Каталога имен будет достаточно, чтобы указать характер и вариацию локализованной степени выражения, которую мы свободны называть американской по типу: Морган Рассел, С. Макдональд Райт, Артур Г. Дав, Уильям Ярроу, Дикинсон, Томас Х. Бентон, Абрахам Валковиц, Макс Вебер, Бен Бенн, Джон Марин, Чарльз Демут, Чарльз Шилер, Марсден Хартли, Эндрю Дасбург, Уильям Макфи, Ман Рэй, Уолт Кун, Джон Коверт, Мортон Шамберг, Джорджия О'Кифф, Стюарт Дэвис, Рекс Слинкард. Добавленные к этим, три современных фотографа Альфред Стиглиц, Чарльз Шилер и Пол Стрэнд должны быть включены. Кроме этих родных имен, поместим ли мы иностранных художников, чья работа попадает в линию в движении к современному искусству в Америке: Джозеф Стелла, Марсель Дюшан, Гастон Лашез, Эли Надельман. Не может быть ни малейшего вопроса о том, сколько успеха все эти художники имели бы в своих соответствующих путях в различных группировках, которые преобладают в Европе в это время. Они были бы признаны сразу за подлинность своего опыта и за свою целостность как художников, одаренных интернациональным интеллектом. Нет никакой причины чувствовать, что преобладающие организации, такие как Общество независимых художников, Инк., и Société Anonyme, Инк., не понесут большого увеличения влияния и силы на публику, так как есть всякая причина верить, что в то или иное время публика осознает, что делается для них этими обществами, а также что было сделано столь знаменитой галереей «291».

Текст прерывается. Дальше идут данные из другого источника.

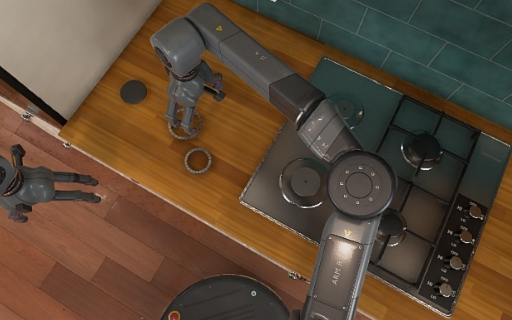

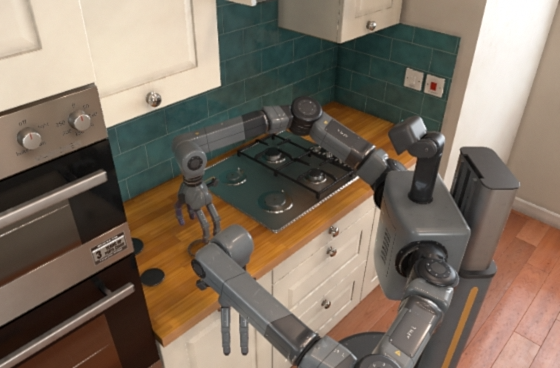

Однако этот эффект недостаточно масштабен, поскольку публика не находит в самой идее искусства ничего шокирующего. Он недостаточно мелодраматичен, а к Америке необходимо взывать через ее по сути типичные мелодраматические инстинкты. Музыки всегда в достатке, и есть люди, которые, безусловно, могут сказать слишком много о том, какая она в этой стране. То же самое можно сказать и о живописи. Существует слишком много «уютного» искусства, искусства возвышенной иллюстрации. Это рефлекс англосаксонской страсти к рассказыванию историй в картинках, которую следовало бы оставить для журналов. Великое искусство часто рассказывает историю, но великое искусство — это всегда нечто большее, чем просто идея. Обычное искусство не поднимается выше нее.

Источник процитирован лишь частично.